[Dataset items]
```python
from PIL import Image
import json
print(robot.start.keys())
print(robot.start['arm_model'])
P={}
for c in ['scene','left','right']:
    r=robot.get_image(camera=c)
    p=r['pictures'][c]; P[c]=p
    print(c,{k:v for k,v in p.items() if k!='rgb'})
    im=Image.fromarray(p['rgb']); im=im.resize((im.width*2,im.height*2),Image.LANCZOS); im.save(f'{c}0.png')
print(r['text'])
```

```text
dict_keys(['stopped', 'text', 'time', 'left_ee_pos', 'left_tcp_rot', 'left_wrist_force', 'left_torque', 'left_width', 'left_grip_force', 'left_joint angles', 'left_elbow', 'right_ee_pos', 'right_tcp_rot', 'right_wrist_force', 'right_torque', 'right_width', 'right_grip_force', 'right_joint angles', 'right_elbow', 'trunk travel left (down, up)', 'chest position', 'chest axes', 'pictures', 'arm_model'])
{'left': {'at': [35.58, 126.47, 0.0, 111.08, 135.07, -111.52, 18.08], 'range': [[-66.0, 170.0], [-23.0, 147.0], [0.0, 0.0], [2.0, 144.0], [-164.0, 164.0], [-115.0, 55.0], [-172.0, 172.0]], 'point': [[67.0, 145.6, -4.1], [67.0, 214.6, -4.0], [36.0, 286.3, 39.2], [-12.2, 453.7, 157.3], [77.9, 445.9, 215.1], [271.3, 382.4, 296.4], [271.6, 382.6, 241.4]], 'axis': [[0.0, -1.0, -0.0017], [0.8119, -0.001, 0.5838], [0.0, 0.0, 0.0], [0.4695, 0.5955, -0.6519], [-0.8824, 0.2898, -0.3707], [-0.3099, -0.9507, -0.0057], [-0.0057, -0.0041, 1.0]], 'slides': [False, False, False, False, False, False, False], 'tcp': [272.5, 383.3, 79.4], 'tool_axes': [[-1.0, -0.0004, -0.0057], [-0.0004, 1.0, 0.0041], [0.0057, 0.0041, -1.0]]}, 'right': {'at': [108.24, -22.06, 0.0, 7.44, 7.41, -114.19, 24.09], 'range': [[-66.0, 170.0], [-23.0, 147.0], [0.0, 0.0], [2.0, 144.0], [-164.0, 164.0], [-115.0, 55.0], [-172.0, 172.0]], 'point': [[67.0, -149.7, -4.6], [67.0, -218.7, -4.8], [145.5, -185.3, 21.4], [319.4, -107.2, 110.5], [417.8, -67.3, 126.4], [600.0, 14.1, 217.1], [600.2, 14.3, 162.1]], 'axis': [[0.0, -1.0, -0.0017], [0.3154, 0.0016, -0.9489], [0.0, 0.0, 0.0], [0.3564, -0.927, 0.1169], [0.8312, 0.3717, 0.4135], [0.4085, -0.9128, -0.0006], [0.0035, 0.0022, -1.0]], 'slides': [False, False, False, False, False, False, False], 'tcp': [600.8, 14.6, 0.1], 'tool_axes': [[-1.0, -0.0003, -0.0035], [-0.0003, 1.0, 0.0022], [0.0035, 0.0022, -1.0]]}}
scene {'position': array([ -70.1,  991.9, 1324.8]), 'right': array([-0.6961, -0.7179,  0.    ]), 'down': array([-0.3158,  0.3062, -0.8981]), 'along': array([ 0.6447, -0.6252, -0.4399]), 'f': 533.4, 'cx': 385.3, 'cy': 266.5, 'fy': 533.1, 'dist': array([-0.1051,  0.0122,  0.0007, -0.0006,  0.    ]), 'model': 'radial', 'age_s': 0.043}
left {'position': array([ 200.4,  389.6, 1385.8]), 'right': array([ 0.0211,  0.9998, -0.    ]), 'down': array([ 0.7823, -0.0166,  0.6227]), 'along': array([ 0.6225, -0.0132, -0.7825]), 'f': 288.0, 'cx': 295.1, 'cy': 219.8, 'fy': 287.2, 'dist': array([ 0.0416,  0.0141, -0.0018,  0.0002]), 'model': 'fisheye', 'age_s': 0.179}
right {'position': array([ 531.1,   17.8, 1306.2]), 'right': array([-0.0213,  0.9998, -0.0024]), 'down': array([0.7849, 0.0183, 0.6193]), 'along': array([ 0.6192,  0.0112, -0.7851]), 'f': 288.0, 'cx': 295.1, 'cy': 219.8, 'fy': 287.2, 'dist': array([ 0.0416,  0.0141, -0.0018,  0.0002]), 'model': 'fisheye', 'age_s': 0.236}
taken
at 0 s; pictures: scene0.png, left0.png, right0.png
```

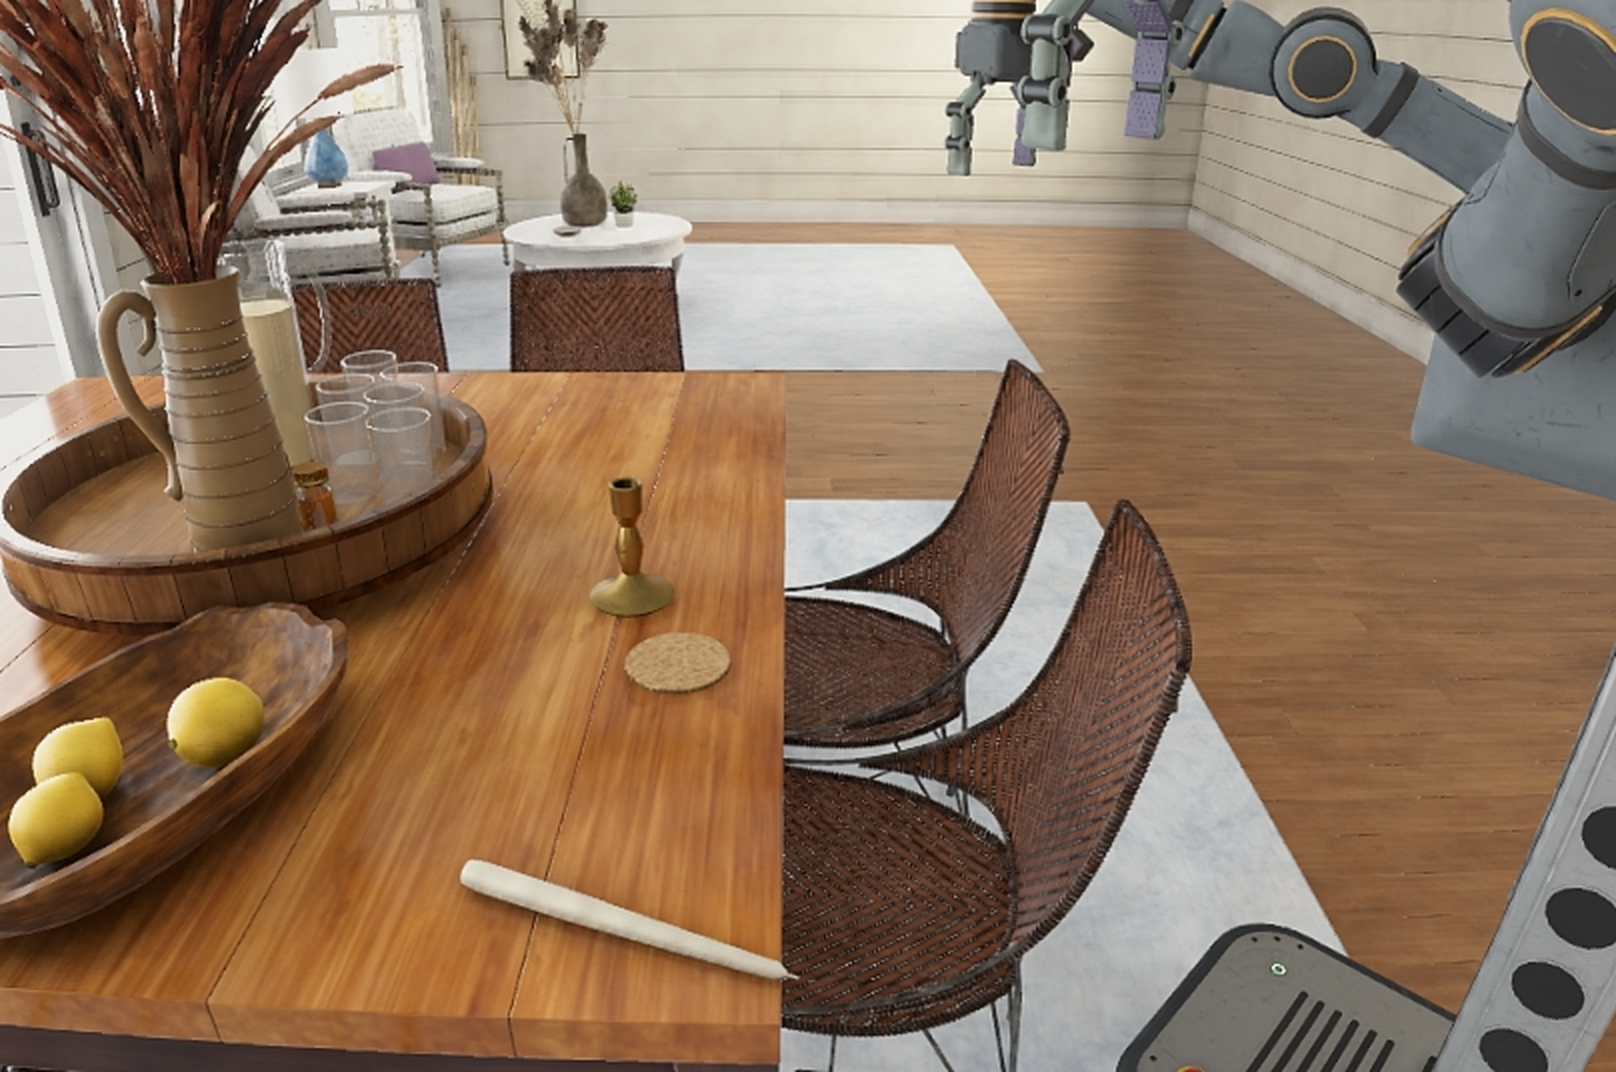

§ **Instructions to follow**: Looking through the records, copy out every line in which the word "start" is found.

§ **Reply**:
print(robot.start.keys())
print(robot.start['arm_model'])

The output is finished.